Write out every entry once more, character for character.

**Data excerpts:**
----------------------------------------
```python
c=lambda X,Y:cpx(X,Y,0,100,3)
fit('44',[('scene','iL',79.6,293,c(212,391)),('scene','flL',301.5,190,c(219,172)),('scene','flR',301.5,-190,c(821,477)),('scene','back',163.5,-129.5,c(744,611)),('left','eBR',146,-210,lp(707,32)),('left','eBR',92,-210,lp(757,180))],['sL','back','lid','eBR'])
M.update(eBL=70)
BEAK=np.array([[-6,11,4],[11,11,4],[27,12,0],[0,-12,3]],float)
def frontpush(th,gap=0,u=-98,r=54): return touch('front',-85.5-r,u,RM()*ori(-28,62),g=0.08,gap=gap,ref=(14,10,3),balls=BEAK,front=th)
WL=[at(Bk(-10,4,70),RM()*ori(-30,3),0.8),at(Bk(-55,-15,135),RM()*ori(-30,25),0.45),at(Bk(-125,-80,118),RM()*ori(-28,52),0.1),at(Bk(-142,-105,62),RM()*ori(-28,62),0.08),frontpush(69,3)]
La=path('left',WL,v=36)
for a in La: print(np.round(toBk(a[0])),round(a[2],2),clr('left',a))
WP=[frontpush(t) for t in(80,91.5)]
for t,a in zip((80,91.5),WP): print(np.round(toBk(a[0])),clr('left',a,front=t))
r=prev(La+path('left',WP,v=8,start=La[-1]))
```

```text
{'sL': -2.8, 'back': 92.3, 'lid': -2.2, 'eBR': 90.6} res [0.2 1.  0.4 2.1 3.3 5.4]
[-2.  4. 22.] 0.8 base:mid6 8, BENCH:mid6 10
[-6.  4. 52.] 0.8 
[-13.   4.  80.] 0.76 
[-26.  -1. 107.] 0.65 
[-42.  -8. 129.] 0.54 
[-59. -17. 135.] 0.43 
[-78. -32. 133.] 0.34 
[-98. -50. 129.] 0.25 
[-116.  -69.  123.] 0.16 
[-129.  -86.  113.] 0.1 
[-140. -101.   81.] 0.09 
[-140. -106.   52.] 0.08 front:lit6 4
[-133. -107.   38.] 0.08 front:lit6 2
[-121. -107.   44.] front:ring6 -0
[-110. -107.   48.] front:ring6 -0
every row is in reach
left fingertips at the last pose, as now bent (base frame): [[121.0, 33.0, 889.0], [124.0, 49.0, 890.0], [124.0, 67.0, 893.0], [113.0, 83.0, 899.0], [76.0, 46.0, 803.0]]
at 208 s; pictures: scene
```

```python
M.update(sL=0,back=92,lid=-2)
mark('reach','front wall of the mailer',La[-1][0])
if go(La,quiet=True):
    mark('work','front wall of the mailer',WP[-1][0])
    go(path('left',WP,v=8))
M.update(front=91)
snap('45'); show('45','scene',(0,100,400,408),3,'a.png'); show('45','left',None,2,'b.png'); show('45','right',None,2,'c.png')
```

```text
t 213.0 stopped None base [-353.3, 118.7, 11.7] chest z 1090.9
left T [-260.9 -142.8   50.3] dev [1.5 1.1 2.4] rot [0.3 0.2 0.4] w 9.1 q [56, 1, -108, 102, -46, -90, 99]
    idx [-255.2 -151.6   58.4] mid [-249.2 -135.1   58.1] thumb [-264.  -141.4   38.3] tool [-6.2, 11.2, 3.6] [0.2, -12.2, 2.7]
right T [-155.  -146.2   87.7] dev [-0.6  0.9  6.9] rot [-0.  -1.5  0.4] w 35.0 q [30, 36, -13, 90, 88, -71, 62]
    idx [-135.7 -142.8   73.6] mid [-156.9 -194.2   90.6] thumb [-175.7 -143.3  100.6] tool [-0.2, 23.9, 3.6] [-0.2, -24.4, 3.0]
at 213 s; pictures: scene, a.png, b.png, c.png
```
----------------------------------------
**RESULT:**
```python
c=lambda X,Y:cpx(X,Y,0,100,3)
fit('44',[('scene','iL',79.6,293,c(212,391)),('scene','flL',301.5,190,c(219,172)),('scene','flR',301.5,-190,c(821,477)),('scene','back',163.5,-129.5,c(744,611)),('left','eBR',146,-210,lp(707,32)),('left','eBR',92,-210,lp(757,180))],['sL','back','lid','eBR'])
M.update(eBL=70)
BEAK=np.array([[-6,11,4],[11,11,4],[27,12,0],[0,-12,3]],float)
def frontpush(th,gap=0,u=-98,r=54): return touch('front',-85.5-r,u,RM()*ori(-28,62),g=0.08,gap=gap,ref=(14,10,3),balls=BEAK,front=th)
WL=[at(Bk(-10,4,70),RM()*ori(-30,3),0.8),at(Bk(-55,-15,135),RM()*ori(-30,25),0.45),at(Bk(-125,-80,118),RM()*ori(-28,52),0.1),at(Bk(-142,-105,62),RM()*ori(-28,62),0.08),frontpush(69,3)]
La=path('left',WL,v=36)
for a in La: print(np.round(toBk(a[0])),round(a[2],2),clr('left',a))
WP=[frontpush(t) for t in(80,91.5)]
for t,a in zip((80,91.5),WP): print(np.round(toBk(a[0])),clr('left',a,front=t))
r=prev(La+path('left',WP,v=8,start=La[-1]))
```

```text
{'sL': -2.8, 'back': 92.3, 'lid': -2.2, 'eBR': 90.6} res [0.2 1.  0.4 2.1 3.3 5.4]
[-2.  4. 22.] 0.8 base:mid6 8, BENCH:mid6 10
[-6.  4. 52.] 0.8 
[-13.   4.  80.] 0.76 
[-26.  -1. 107.] 0.65 
[-42.  -8. 129.] 0.54 
[-59. -17. 135.] 0.43 
[-78. -32. 133.] 0.34 
[-98. -50. 129.] 0.25 
[-116.  -69.  123.] 0.16 
[-129.  -86.  113.] 0.1 
[-140. -101.   81.] 0.09 
[-140. -106.   52.] 0.08 front:lit6 4
[-133. -107.   38.] 0.08 front:lit6 2
[-121. -107.   44.] front:ring6 -0
[-110. -107.   48.] front:ring6 -0
every row is in reach
left fingertips at the last pose, as now bent (base frame): [[121.0, 33.0, 889.0], [124.0, 49.0, 890.0], [124.0, 67.0, 893.0], [113.0, 83.0, 899.0], [76.0, 46.0, 803.0]]
at 208 s; pictures: scene
```

```python
M.update(sL=0,back=92,lid=-2)
mark('reach','front wall of the mailer',La[-1][0])
if go(La,quiet=True):
    mark('work','front wall of the mailer',WP[-1][0])
    go(path('left',WP,v=8))
M.update(front=91)
snap('45'); show('45','scene',(0,100,400,408),3,'a.png'); show('45','left',None,2,'b.png'); show('45','right',None,2,'c.png')
```

```text
t 213.0 stopped None base [-353.3, 118.7, 11.7] chest z 1090.9
left T [-260.9 -142.8   50.3] dev [1.5 1.1 2.4] rot [0.3 0.2 0.4] w 9.1 q [56, 1, -108, 102, -46, -90, 99]
    idx [-255.2 -151.6   58.4] mid [-249.2 -135.1   58.1] thumb [-264.  -141.4   38.3] tool [-6.2, 11.2, 3.6] [0.2, -12.2, 2.7]
right T [-155.  -146.2   87.7] dev [-0.6  0.9  6.9] rot [-0.  -1.5  0.4] w 35.0 q [30, 36, -13, 90, 88, -71, 62]
    idx [-135.7 -142.8   73.6] mid [-156.9 -194.2   90.6] thumb [-175.7 -143.3  100.6] tool [-0.2, 23.9, 3.6] [-0.2, -24.4, 3.0]
at 213 s; pictures: scene, a.png, b.png, c.png
```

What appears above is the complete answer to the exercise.